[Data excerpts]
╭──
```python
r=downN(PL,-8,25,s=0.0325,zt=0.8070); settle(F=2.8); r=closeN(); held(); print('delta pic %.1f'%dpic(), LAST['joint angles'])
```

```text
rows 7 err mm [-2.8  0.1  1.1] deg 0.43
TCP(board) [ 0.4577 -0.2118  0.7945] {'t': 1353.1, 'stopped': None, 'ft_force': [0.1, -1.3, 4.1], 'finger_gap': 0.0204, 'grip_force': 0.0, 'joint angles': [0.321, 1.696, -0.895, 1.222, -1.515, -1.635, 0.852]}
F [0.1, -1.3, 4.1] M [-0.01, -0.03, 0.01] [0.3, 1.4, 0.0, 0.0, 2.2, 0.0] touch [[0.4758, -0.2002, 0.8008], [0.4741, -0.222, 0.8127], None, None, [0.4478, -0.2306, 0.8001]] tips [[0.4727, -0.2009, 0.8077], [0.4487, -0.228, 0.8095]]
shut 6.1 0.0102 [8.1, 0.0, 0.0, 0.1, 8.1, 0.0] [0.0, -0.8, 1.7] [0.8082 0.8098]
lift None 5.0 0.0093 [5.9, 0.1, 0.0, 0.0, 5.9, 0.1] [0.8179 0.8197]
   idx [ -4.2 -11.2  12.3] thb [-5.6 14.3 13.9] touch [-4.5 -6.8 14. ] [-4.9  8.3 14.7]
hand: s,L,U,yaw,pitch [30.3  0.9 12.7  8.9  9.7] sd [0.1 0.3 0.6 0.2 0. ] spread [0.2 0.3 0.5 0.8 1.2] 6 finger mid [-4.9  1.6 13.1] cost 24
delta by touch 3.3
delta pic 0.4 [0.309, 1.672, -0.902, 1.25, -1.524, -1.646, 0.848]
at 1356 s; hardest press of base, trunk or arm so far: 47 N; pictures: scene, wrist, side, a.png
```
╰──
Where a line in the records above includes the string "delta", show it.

r=downN(PL,-8,25,s=0.0325,zt=0.8070); settle(F=2.8); r=closeN(); held(); print('delta pic %.1f'%dpic(), LAST['joint angles'])
delta by touch 3.3
delta pic 0.4 [0.309, 1.672, -0.902, 1.25, -1.524, -1.646, 0.848]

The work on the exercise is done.